Modulating conjugated microporous polymers via cyclization as a remarkable photo-enhanced uranium recovery platform

Uranium recovery is of great significance for managing environmental contamination, improving the utilization rate of uranium resources, reducing the pressure of nuclear fuel supply and building a closed-loop nuclear fuel cycle system. However, most of the current adsorbents are limited in practical application due to their poor selectivity in highly acidic environments (pH = 1). Here, we present a powerful uranium recovery strategy with combined ligand complexation, chemical reduction and photoreduction based on metal-free cyclization-modulated conjugated microporous polymers (CMPs). Our well-tailored CMP (CTATP-DHBA) is rich in pyridine and hydroquinone units, forming favorable six-membered chelation motifs to be well suited for selective loading and reduction of UVI, thus exhibiting remarkable uranium removal efficiency (ca. 83.27% removal in 200 ppm solutions, pH = 1). In the dark, CTATP-DHBA can effectively reduce pre-enriched UVI to UIV in situ via hydroquinone units on the skeleton, thus weakening the proton competition and achieving excellent uranium recovery efficiency. Meanwhile, the synergistic effect of the cyclized pi-conjugated skeleton and the oxidized benzoquinone units significantly enhances the photocatalytic activity of CTATP-DHBA, and an additional UVI photocatalytic reduction can occur under visible light irradiation, enabling photo-enhanced uranium recovery. Environmental Implication: The mineralization of valence-variable radionuclides such as uranium could not only enhance the extraction performance and simplify the subsequent separation procedure, but also effectively weaken the competition of protons for selective sites in the acidic sample matrix. Thus, the construction of robust CMPs with excellent photoreduction activity and affinity may be an ideal material for the selective extraction and in-situ mineralization of strategic nuclide uranium from strongly acidic radioactive wastewater.

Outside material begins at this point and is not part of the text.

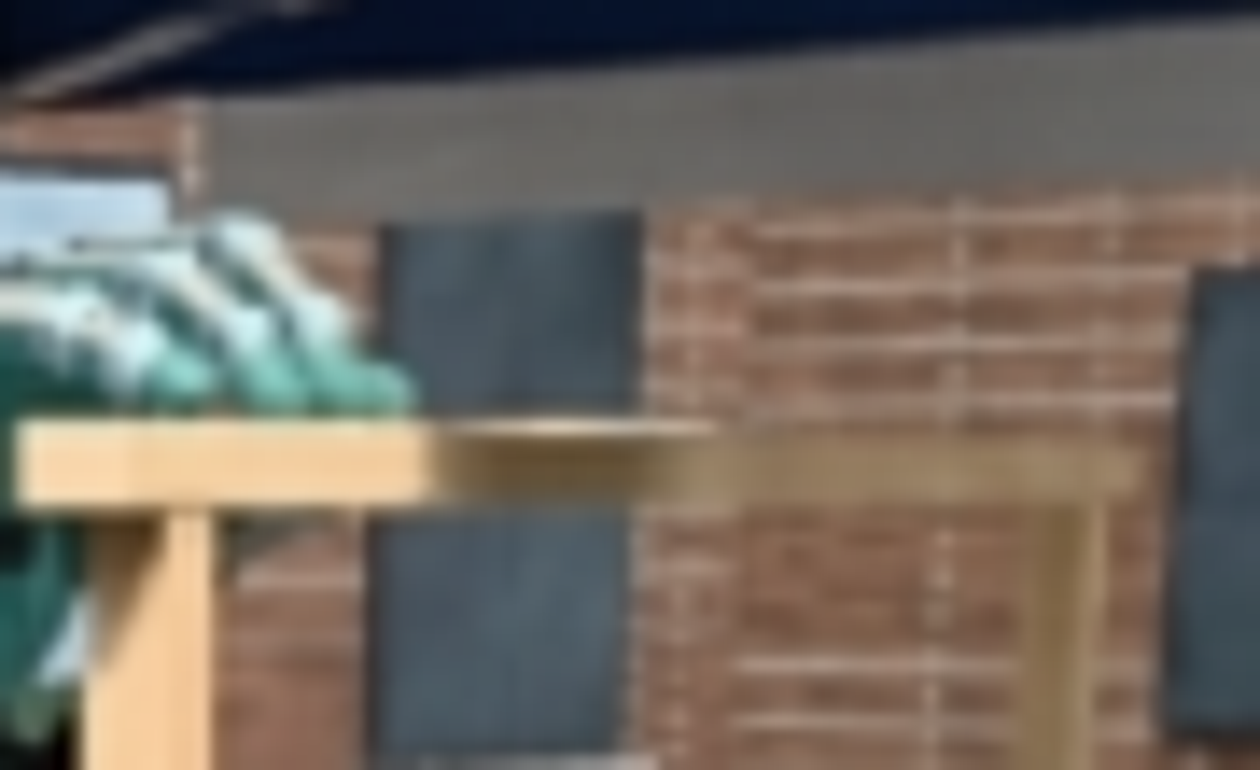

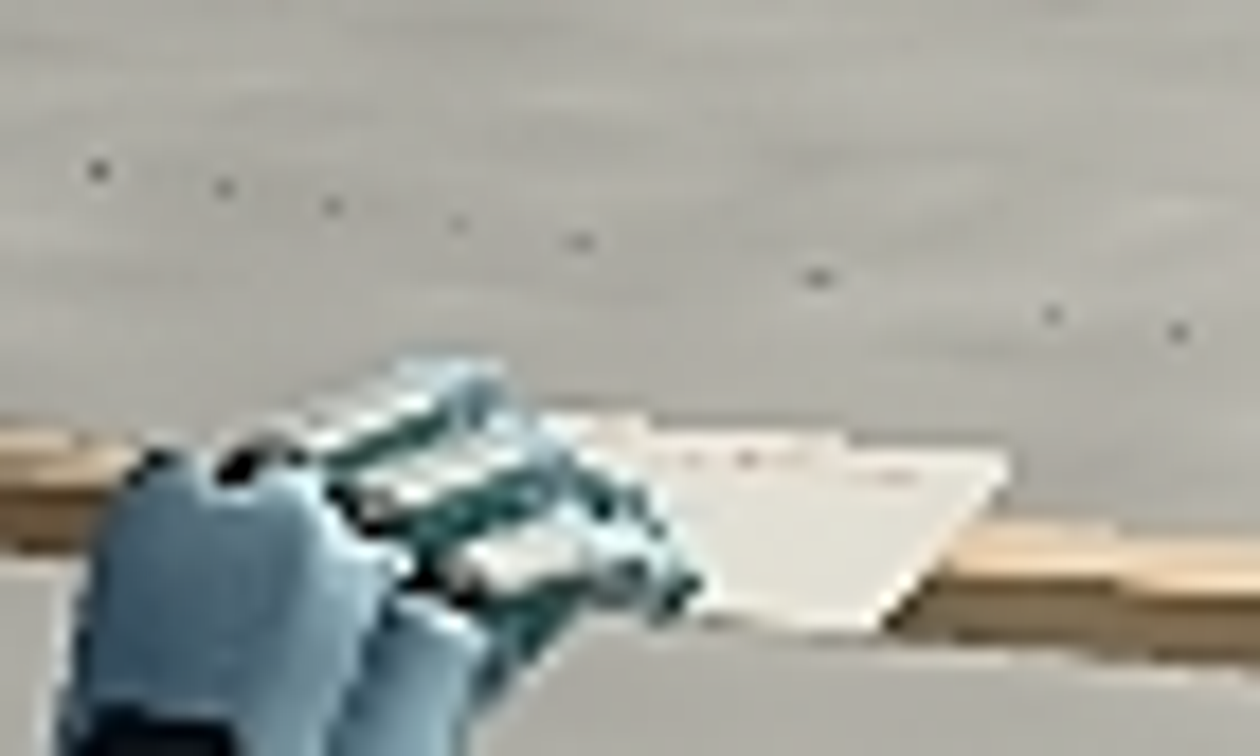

Herein, a metal -free cyclization-modulated CMP with the favorable six-membered chelation motifs is tailor-made as an efficient platform for efficient extraction and in situ mineralization of valence-variable nuclide uranium.

Automated summary

Uranium recovery is crucial for environmental management, maximizing uranium resource utilization, and reducing the pressure on nuclear fuel supply. However, the current adsorbents have limited practical application due to poor selectivity in highly acidic conditions. This study presents a novel uranium recovery strategy using metal-free cyclization-modulated conjugated microporous polymers (CMPs) with excellent selectivity and removal efficiency.